C’est cette mémoire fondatrice qui rend les choix actuels d’autant plus inacceptables. Dans un pays qui a arraché sa liberté au prix du sang, toute orientation politique ouvrant la voie à une tutelle, même déguisée, prend la dimension d’une trahison symbolique. Elle rompt avec l’héritage de Dessalines, l’esprit de 1804 et la promesse faite aux générations futures de ne jamais retomber sous l’emprise d’intérêts extérieurs.
En ce sens, les options de Fils-Aimé s’inscrivent à rebours de l’histoire même qui a donné naissance à la nation. Elles affaiblissent la souveraineté au moment où elle devrait être défendue avec la plus grande fermeté. Elles brouillent la ligne de rupture que le peuple haïtien a tracée dès sa naissance et dont chaque génération a la responsabilité de maintenir vivante.
Ainsi, Fils-Aimé ne met pas seulement en péril une transition ; il touche aux fondements symboliques et historiques qui assurent la verticalité d’un peuple. Ce n’est pas simplement une orientation discutable : c’est une compromission avec les forces qui fragilisent la nation, au moment précis où elle a besoin de clarté, de courage et d’un engagement sans équivoque envers la souveraineté.
La légitimité populaire comme ultime rempart
Le peuple haïtien, les patriotes et le camp progressiste prennent acte de cette dérive qui met en péril notre souveraineté et notre avenir collectif. Et nous le proclamons avec force : la seule légitimité pour décider du destin, des institutions et de l’avenir d’Haïti appartient au peuple haïtien, et à lui seul.

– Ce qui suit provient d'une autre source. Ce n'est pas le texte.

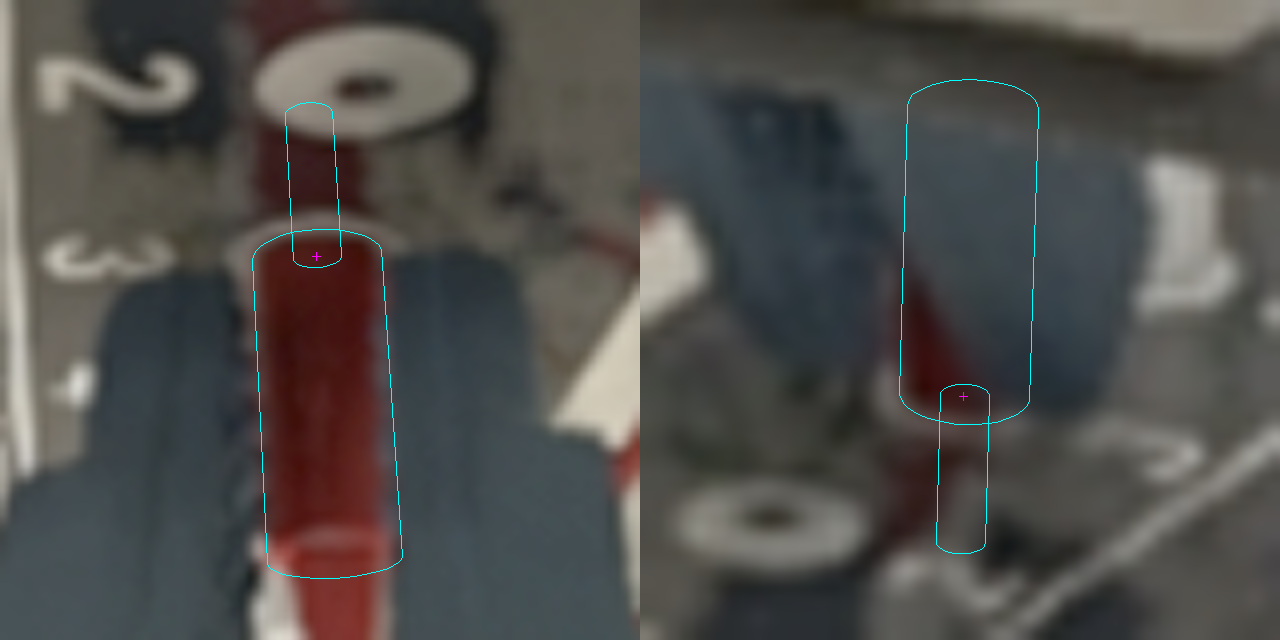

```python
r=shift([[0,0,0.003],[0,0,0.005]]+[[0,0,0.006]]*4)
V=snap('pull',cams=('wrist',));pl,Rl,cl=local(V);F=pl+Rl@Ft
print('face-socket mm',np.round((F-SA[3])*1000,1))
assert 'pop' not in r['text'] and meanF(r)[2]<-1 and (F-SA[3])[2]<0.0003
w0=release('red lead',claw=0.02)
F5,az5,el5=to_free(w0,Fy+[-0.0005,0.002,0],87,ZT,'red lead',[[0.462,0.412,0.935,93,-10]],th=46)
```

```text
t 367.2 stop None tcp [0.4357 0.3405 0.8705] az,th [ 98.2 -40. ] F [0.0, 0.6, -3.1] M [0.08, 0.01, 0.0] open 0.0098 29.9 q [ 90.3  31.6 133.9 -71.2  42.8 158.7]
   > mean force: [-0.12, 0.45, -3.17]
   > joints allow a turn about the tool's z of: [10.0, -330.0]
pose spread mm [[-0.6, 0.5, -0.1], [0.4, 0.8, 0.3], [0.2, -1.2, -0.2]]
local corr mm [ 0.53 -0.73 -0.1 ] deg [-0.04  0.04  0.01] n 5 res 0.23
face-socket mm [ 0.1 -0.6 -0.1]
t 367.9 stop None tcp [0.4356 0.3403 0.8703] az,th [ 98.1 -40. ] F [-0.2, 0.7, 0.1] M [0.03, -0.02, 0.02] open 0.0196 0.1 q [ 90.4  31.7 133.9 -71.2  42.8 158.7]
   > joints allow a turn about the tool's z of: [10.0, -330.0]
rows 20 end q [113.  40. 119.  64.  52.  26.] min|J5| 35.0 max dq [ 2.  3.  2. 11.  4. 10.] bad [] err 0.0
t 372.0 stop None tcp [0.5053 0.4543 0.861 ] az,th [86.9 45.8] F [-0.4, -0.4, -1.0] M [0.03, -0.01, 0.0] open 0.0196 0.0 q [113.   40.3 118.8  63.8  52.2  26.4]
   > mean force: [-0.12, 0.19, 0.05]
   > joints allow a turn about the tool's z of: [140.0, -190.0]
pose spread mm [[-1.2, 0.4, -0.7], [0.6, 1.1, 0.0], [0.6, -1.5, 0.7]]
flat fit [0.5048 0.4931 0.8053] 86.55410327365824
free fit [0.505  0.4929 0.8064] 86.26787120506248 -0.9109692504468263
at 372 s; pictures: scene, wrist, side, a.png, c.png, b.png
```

Toute tentative de contourner cette légitimité, de la confisquer ou de la subordonner à des intérêts étrangers sera dénoncée pour ce qu’elle est : une trahison de l’histoire qui nous a façonnés et une remise en cause de notre droit inaliénable à l’autodétermination.
Appel à la vigilance et à la mobilisation
C’est pourquoi nous appelons chaque citoyenne et chaque citoyen, chaque organisation, chaque conscience éveillée à se tenir debout, à refuser la résignation, la peur et la confiscation de notre avenir. Nous appelons à la vigilance, à la lucidité et à la mobilisation démocratique et populaire. Car la souveraineté n’est pas un mot ancien : c’est un combat vivant, un devoir partagé, une responsabilité historique.
Nous le disons avec la fermeté que commande l’heure : Haïti ne sera pas gouvernée par procuration. Nous refusons toute tutelle, ouverte ou déguisée. Nous refusons toute transition imposée. Nous refusons toute confiscation de la volonté populaire.
L’avenir d’Haïti ne se négocie pas dans des chancelleries. Il ne se décide pas dans des bureaux fermés. Il ne se dicte pas de l’extérieur. Il se construit ici, par nous, avec nous, pour nous.